彼らは「小紅書(RED)」の戦略にも問題が多々あると考える。以前のエントリー条件のハードルが低すぎたことや、それを突然撤回してKOL(インフルエンサー)やコンテンツのクオリティを上げようという戦略は一貫性が欠けているという。排除されずに命拾いしたKOL(インフルエンサー)も「ブランドパートナー資格をいつ失うかしれない、収入を保証できない」と不安を感じているようだ。

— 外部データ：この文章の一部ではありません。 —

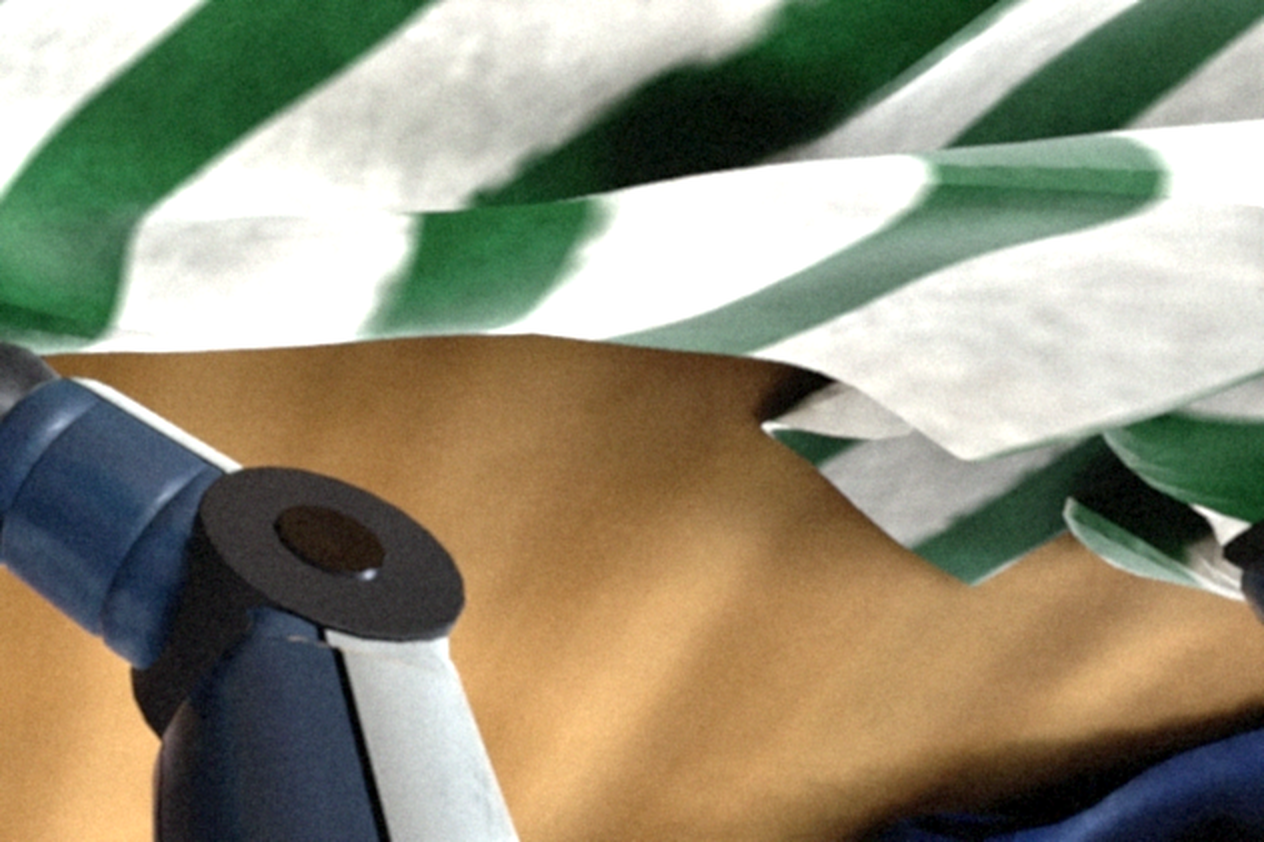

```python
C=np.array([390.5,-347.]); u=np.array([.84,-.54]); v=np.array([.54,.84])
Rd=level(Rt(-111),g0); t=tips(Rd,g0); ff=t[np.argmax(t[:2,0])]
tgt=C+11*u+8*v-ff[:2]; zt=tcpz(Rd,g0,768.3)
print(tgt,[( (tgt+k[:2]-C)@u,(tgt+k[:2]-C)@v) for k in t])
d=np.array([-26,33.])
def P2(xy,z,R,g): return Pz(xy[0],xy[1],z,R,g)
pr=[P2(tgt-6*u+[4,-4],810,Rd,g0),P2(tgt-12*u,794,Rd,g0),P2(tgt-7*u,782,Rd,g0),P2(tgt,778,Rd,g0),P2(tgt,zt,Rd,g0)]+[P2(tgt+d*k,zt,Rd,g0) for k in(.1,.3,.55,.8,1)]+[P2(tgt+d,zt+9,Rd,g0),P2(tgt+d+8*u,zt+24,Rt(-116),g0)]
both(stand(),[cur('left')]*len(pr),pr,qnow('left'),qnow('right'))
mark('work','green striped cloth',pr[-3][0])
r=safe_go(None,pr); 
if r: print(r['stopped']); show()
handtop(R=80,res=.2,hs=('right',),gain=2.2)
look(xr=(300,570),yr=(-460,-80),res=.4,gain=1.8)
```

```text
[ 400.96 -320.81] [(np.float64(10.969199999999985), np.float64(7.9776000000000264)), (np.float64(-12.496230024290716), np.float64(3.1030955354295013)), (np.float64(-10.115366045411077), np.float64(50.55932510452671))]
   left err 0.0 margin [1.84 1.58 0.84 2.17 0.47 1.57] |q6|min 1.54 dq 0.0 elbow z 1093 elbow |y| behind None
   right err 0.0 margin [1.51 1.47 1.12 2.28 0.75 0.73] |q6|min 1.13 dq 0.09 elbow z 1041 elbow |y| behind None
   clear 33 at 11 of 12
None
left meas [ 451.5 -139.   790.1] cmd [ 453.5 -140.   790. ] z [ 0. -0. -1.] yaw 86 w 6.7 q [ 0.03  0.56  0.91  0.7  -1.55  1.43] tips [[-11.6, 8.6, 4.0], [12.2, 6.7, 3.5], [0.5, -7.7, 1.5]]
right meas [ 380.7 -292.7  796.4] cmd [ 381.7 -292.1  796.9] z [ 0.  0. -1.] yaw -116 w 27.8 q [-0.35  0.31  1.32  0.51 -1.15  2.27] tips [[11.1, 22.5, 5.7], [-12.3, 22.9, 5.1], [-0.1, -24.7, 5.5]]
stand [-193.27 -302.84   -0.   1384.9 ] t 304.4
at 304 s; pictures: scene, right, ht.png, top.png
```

また、ブランドパートナーはプラットフォーム指定のMCN(マルチチャンネルネットワーク)と契約しなければならないという新規定が適用された。未契約のKOL(インフルエンサー)に対し、「小紅書(RED)」傘下の「泓文文化メディア」もしくは他の指定MCN(マルチチャンネルネットワーク)と契約するよう要求している。
この新規定により、彼らはプロモーションを受託すると、プラットフォームへ手数料を支払うだけでなく、納税義務が発生することになる。報酬から手数料10%と租税が自動的に差し引かれるのだ。「小紅書(RED)」自体は現時点では手数料を徴求していないものの、このシステムは形を変えた手数料の徴求だと疑問視する声もある。

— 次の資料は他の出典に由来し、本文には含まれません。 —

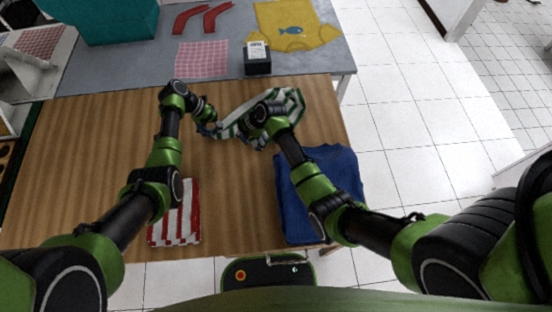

「小紅書(RED)」傘下のMCN「泓文文化メディア」と...

「小紅書(RED)」傘下のMCN「泓文文化メディア」との契約をブランドパートナーへ促すキャプチャ

「微信(Weibo)」や「Tik Tok(抖音、ドウイン)」に追随して商業化を加速

今回の事は「小紅書(RED)」が商業化を加速する過程で直面すべき当然の反発だと言えるだろう。設立から5年が経ち、2億人のユーザーを抱えるほどに成長したその大規模なプラットフォームに対し、生ぬるい商業化戦略を展開していては、その収益能力は疑われ、資本市場への説得力も十分とは言えなくなる。

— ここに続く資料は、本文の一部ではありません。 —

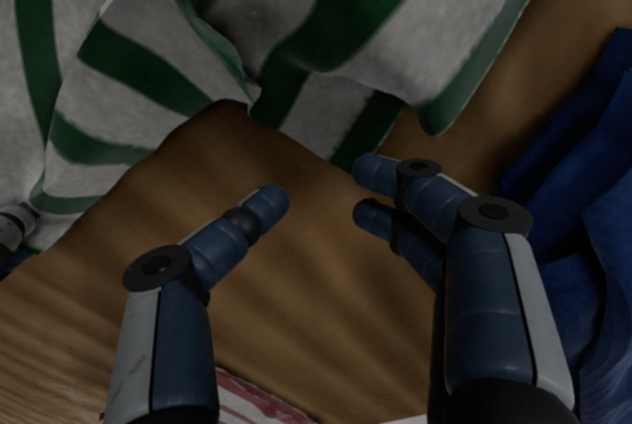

企業とKOL(インフルエンサー)をマッチングしてプロモーションを促進するマーケティングツールの前例はすでに存在する。「微信(Weibo)」の「微任務」、「Tik Tok(抖音、ドウイン)」の「星図プラットフォーム」がまさにそれで、マーケティングサービスを提供すると同時に一定のサービス料を徴求している。収益全体における割合は決して大きくはないが、おのずと必要になったマネタイズ手法であり、「小紅書(RED)」も彼らに続くことだろう。
「小紅書(RED)」の公式発表によると、2019年はユーザー増加と商業化の要の年だという。2018年下半期にプロモーション業務を始動させ、「淘宝(タオバオ)」などの大型ECプラットフォームを通じてトラフィックを測定、2019年にマーケティングプラットフォームを設立、そして今回のプラットフォームの一斉規制と、「小紅書(RED)」は確実に商業化への道を加速させている。